On April 11 of this year, Mayor Johnson hosted a meeting with Gaglardi and Dumont during which “the Mavs asked the Stars to convey what they wanted” and “the Stars never responded.”

Tolbert’s timeline states that Dumont and Gaglardi again spoke, by phone, on May 15 without resolution or clear asks from the Stars.

It wasn’t until Sept. 9, Tolbert wrote, that Alberts “sent an unofficial list of the Stars’ requirements out of respect for my requests. I appreciate that Brad was clear in our conversation that the list is only a starting point for discussion.”

Then she addressed Alberts’ requests, one by one, including.

– The Stars asked the Mavericks to resolve the breach dispute and distribute the escrowed AAC revenue. Tolbert wrote that the city is not party to the Mavericks-Stars partnership or legal dispute and that the teams must resolve that on their own.

– The Stars asked Dallas to fund $400 million to $500 million in AAC renovations without financial obligation from the team. Alberts also asked Dallas to fund all future capital expenses to maintain AAC.

“It is unclear to me how this new inflated renovation budget was developed,” Tolbert wrote. “Unlike our October 2024 proposed deal terms, the Stars’ new request has no cost sharing or contribution by AAC tenants or management . . . This request is beyond unreasonable.”
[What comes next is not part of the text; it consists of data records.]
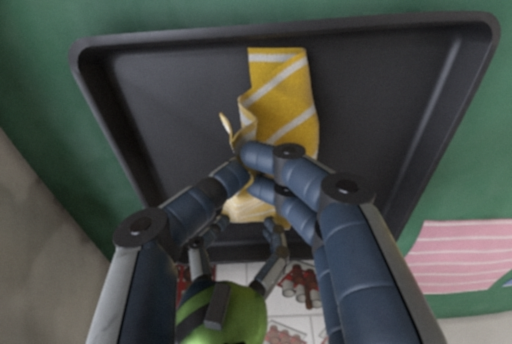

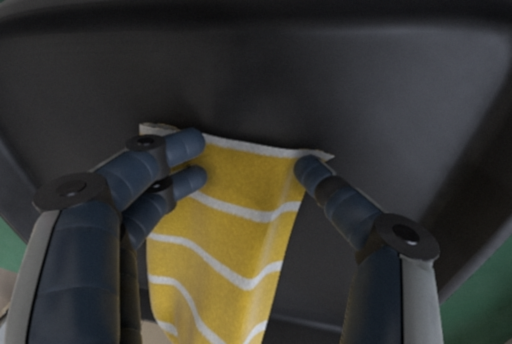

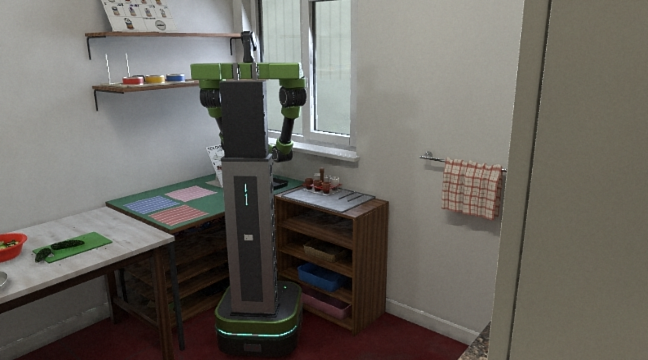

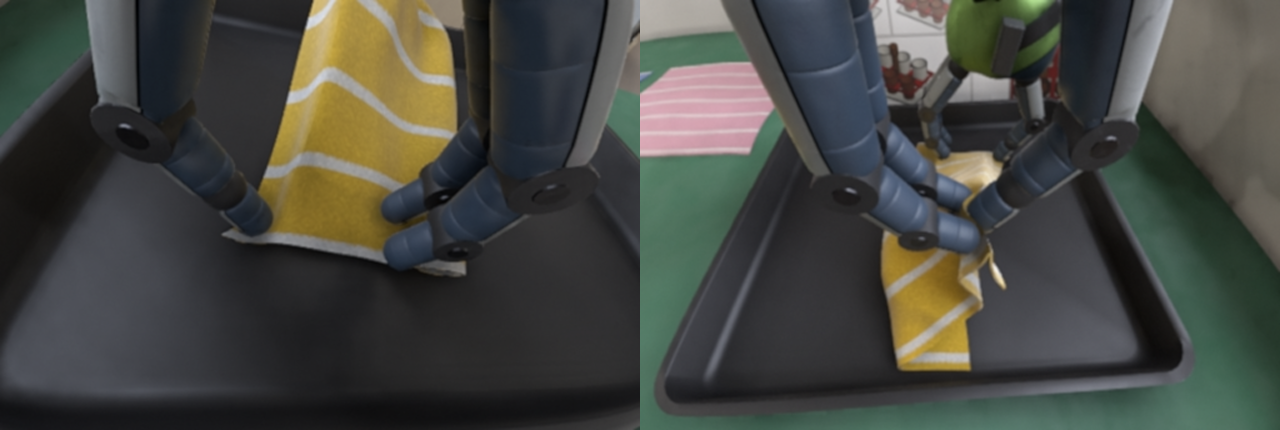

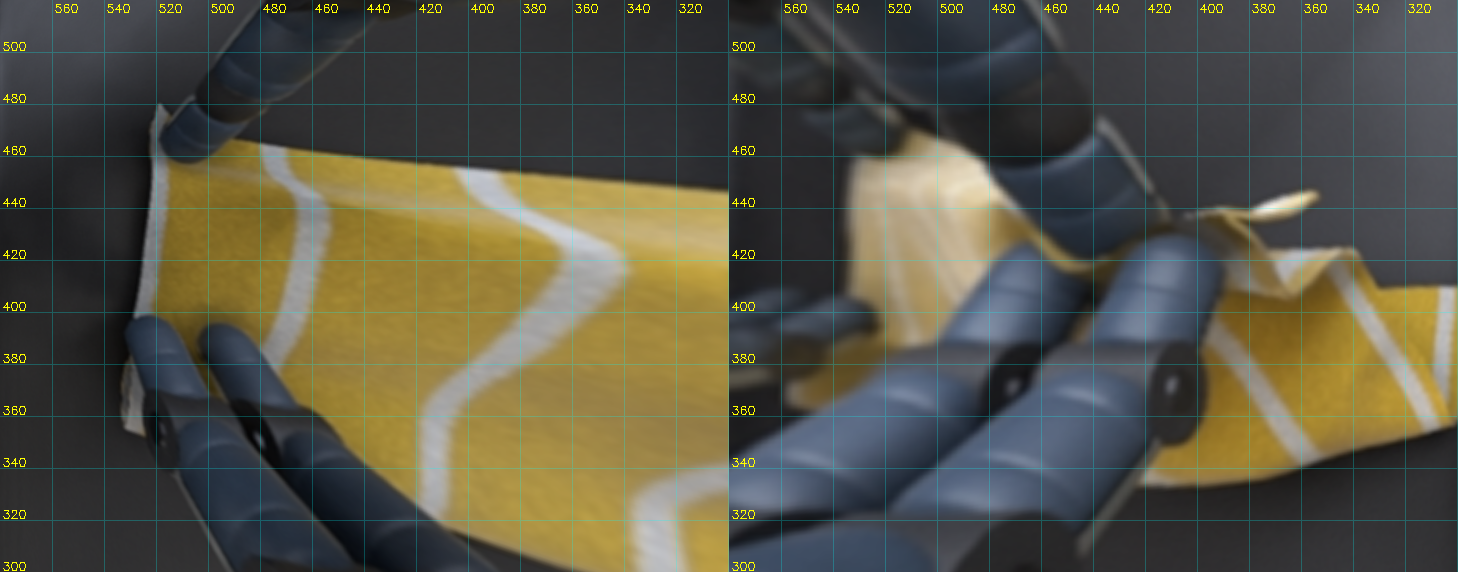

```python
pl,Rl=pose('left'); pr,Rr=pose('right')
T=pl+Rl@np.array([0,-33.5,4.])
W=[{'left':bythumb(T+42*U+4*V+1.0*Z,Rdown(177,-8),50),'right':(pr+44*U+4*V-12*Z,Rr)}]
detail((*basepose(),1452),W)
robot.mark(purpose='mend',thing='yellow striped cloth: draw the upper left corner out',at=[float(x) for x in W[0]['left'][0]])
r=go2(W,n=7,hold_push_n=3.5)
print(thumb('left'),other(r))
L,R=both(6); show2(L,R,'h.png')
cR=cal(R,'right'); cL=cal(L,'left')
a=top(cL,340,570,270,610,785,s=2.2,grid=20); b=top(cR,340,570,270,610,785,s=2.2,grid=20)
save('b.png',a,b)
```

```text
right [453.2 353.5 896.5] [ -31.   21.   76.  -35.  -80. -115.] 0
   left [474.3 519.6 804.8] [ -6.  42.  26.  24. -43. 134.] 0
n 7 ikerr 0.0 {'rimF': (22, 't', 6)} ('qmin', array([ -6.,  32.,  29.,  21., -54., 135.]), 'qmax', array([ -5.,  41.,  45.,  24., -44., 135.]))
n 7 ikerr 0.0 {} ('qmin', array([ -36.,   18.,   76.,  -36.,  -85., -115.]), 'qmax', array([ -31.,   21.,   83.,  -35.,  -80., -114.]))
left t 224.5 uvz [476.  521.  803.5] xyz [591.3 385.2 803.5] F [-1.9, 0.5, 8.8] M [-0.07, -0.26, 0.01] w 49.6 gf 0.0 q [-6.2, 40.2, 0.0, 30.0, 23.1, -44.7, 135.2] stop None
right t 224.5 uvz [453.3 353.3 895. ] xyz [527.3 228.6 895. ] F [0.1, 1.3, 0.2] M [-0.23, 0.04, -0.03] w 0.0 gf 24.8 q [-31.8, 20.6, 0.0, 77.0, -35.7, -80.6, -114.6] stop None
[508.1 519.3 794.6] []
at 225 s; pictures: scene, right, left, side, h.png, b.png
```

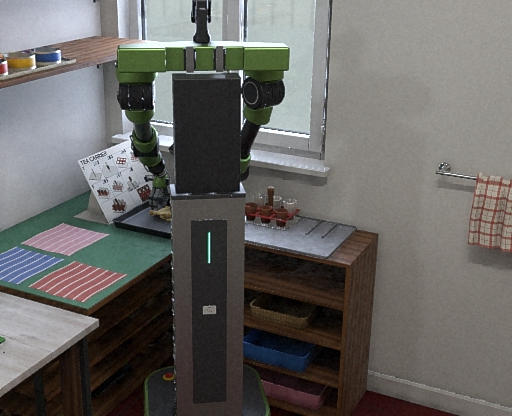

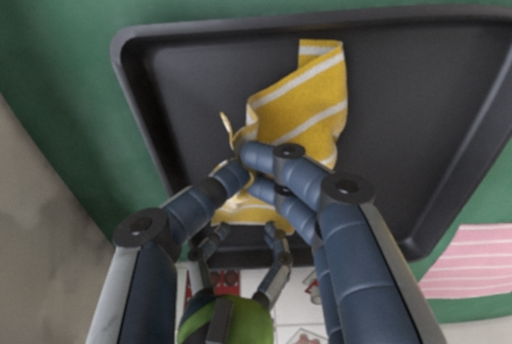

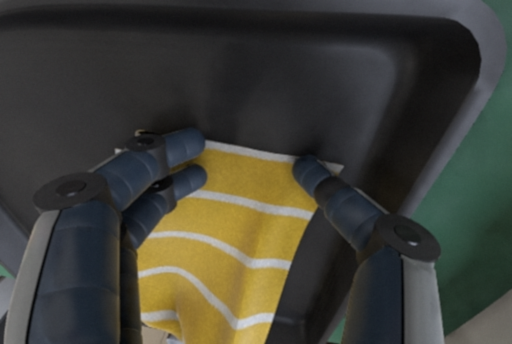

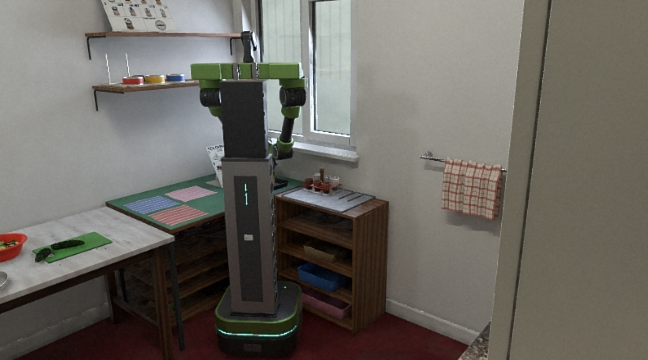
– The Stars requested that Dallas waive all AAC rent, which is $3.4 million annually, evenly split between the teams, the same terms as the past 24 years. Tolbert noted the October 2024 proposed deal was for an inflation-adjusted $6.6 million annually.

“It is unreasonable to expect the City of Dallas to allow use of a city-owned facility for free,” she wrote. “Gifts of taxpayer funds or public facilities are not allowed under state law.”

Nonetheless, Tolbert was optimistic they could “find a path forward that honors our shared vision and long-standing relationship,” she wrote, adding that the Stars are deeply woven into Dallas’ fabric.

“A move away from the AAC would not only disrupt a successful and enduring relationship, but it would also abandon a fan base and community that has embraced and uplifted this team for over three decades.”